『いつでもクビ切り社会』森戸 英幸

「エイジフリー」の罠 いつでもクビ切り社会 (文春新書)

「エイジフリー」の罠 いつでもクビ切り社会 (文春新書)

センセーショナルなタイトルだが、不安をあおるタイプの本ではなく、今の日本の「年齢」に対する考え方と、世界のトレンド、今後どのような流れになっていくかを法律の専門家が分かりやすく(時にはかなりくだけて)解説した本。

著者のスタンスとしては、エイジフリーってバラ色の未来だけではないよ、大丈夫?と心配しつつも、徐々にエイジフリーになっていかざるを得ないよねというもの。これからの少子高齢社会、高齢者といえでも働かなければ社会はなりたっていかない、が、もし年齢の基準をなくすと、能力を基準として人の雇用を調整しなくてはならなくなり、それは企業にとっても労働者にとってもしんどい。また、日本の文化にも「年齢基準」というものが深く根付いている。

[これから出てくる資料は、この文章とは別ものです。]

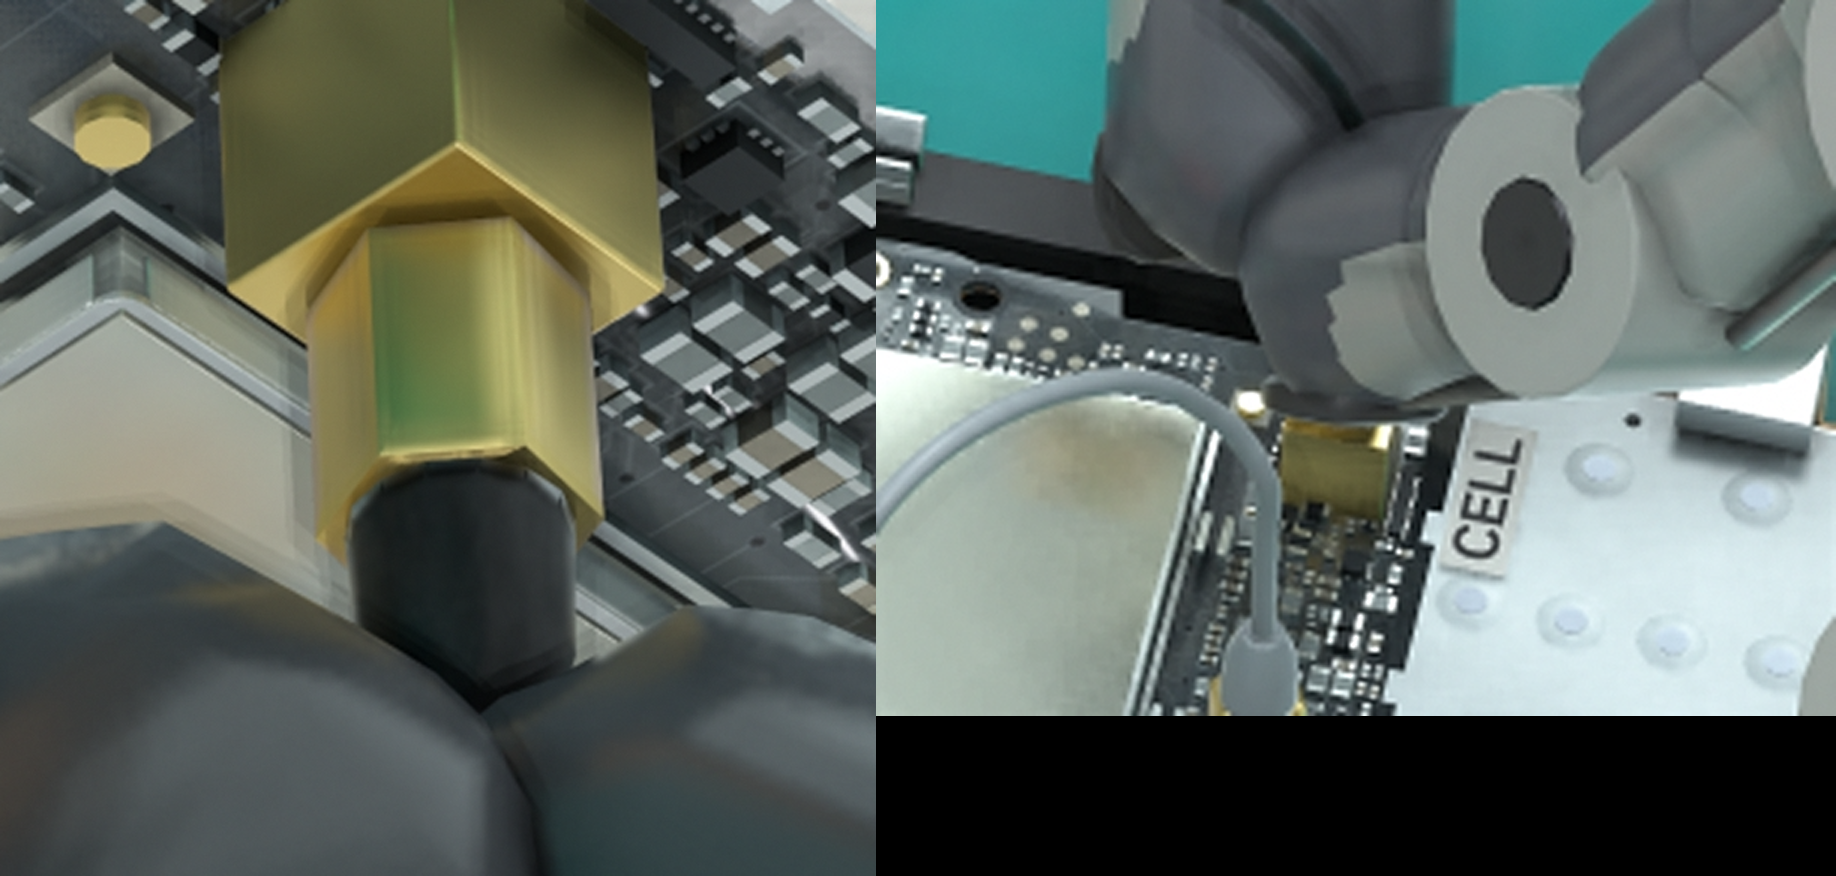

20年ほど前、男女雇用機会均等法が出来る前は「女性差別は当たり前」だった。それが今は段階を経て、随分男女差別が少なくなってきた(もちろん、まだあるが)。もし今、強固に「年齢差別反対」をうたった法律ができれば、数十年後エイジフリー社会ができつつあるかもしれない。が、まだ法律が整備されているわけではなく(年齢差別を禁止している面もありつつ、定年制は認めている)、完全なエイジフリー社会がやってくるとしても、かなり先になるのではないかと思う。